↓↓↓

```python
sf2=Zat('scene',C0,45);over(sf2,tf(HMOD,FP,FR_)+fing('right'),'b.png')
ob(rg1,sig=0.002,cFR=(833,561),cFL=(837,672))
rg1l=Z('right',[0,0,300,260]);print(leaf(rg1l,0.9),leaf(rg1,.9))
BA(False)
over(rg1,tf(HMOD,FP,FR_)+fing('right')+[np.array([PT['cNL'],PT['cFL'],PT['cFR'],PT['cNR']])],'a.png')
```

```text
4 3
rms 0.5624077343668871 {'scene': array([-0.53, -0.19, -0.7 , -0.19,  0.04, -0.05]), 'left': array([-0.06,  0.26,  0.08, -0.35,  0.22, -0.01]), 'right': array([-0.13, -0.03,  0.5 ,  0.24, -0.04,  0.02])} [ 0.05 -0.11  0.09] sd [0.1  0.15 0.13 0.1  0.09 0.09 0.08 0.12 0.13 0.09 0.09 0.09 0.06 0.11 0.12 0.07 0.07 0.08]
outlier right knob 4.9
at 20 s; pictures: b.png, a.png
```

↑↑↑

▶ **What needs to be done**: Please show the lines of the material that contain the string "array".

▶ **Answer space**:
over(rg1,tf(HMOD,FP,FR_)+fing('right')+[np.array([PT['cNL'],PT['cFL'],PT['cFR'],PT['cNR']])],'a.png')
rms 0.5624077343668871 {'scene': array([-0.53, -0.19, -0.7 , -0.19,  0.04, -0.05]), 'left': array([-0.06,  0.26,  0.08, -0.35,  0.22, -0.01]), 'right': array([-0.13, -0.03,  0.5 ,  0.24, -0.04,  0.02])} [ 0.05 -0.11  0.09] sd [0.1  0.15 0.13 0.1  0.09 0.09 0.08 0.12 0.13 0.09 0.09 0.09 0.06 0.11 0.12 0.07 0.07 0.08]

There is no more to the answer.